NASA — What’s Hiding in the Emptiest Parts of Space?

Glowing pinkish-purple filaments fill the screen. Brighter and denser areas made up of myriad yellow dots which represent matter (both normal and “dark”), while voids are black. Mile markers appear over the voids and a label that says “Cosmic Voids” appears. Credit: Volker Springel (Max Planck Institute for Astrophysics) et al., NASA

This artist’s impression pinpoints many cosmic voids –– relatively empty bubbles of space.

The universe is home to trillions of galaxies, each chock full of smaller cosmic objects like stars and planets. Since galaxies gravitate together in a web-like pattern, there are also immense open spaces called cosmic voids in between. In those growing, gloomy places, dark energy dominates.

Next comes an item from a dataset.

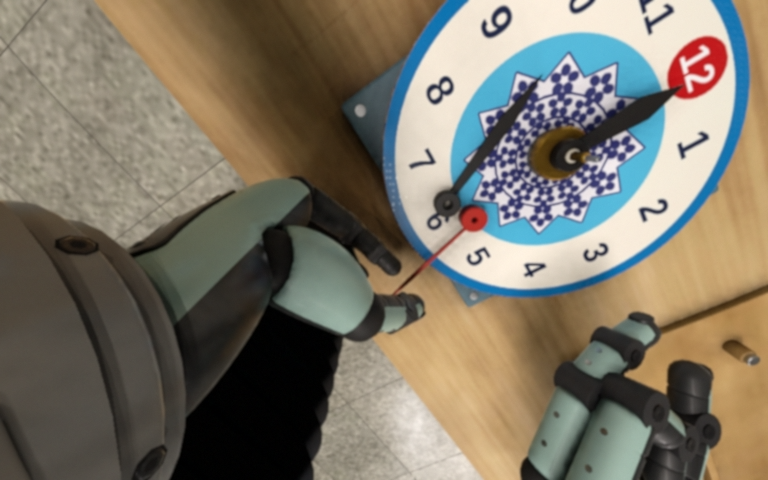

On a black background, small blobby galaxies are faintly arranged in large, ring-like structures. The animation appears to zoom in and all galaxies move outward from the center. Credit: NASA’s Goddard Space Flight Center

Galaxies in this animation are structured a bit like a Hoberman sphere (a lattice-like toy ball that expands and collapses), growing farther apart as the universe expands.

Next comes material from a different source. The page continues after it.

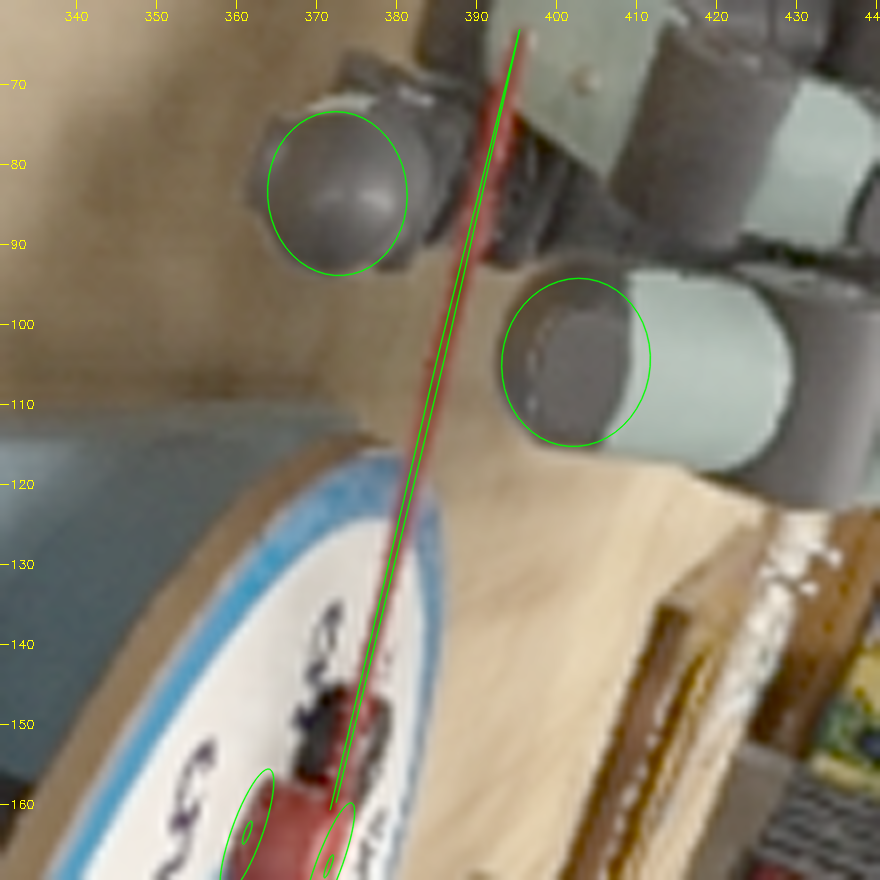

Zoomed out maps of the universe show that galaxies often cluster together in bright city-like regions. Each cosmic metropolis is connected to others by interstate highways – vast filaments of dark matter, gas, and dust, along which additional galaxies can be found. This large-scale structure is called the cosmic web.

Way out in the boondocks – far from the galaxies and filaments – are the cosmic voids. They’ve been growing larger for billions of years, emptying out as gravity pulls matter elsewhere.

An abstract animation of deep blue and turquoise splotches arranged in a camouflage-like pattern. The splotches ripple like waves and then spin hypnotically. Credit: NASA's Goddard Space Flight Center

This animation visualizes the early universe, when the cosmic was full of a hot plasma soup.

Cosmic voids were born when the universe looked extremely different than it does today. Instead of being speckled with stars and galaxies, the cosmos was filled with a sea of plasma (charged particles) that formed a dense, almost uniform fluid.

There were slightly denser kernels of matter, like a single ounce of cinnamon sprinkled into about 13,000 cups of cookie dough! Since the clumps had more mass, their gravity attracted additional material. Those areas grew and grew, drawing more matter together to form stars, galaxies, and galaxy clusters as the universe expanded over billions of years. Meanwhile, the spaces in between became ever emptier.

On a black background, there are thousands of tiny glowing green dots. They form a fine, wispy web stretching across the image, like old cobwebs that have collected dust. Over time, more dots collect at the vertices of the web. As the web gets thicker and thicker, the vertices grow and start moving toward each other and toward the center. The smaller dots circle the clumps, like bees buzzing around a hive, until they are pulled inward to join them. Eventually, the clumps merge to create a glowing green mass. The central mass ensnares more dots, coercing even those from the farthest reaches of the screen to circle it. Credit: KIPAC/Stanford

A simulation of large-scale structure forming under the influence of gravity.

Cosmic voids aren’t completely empty, though. They do have sparse galaxies, though they seem to have delayed development. Since there’s less matter, there’s weaker gravity pulling things together so stars and galaxies form more slowly. And those galaxies are isolated so they’re less likely to interact with others, which fuels growth in denser places like galaxy clusters.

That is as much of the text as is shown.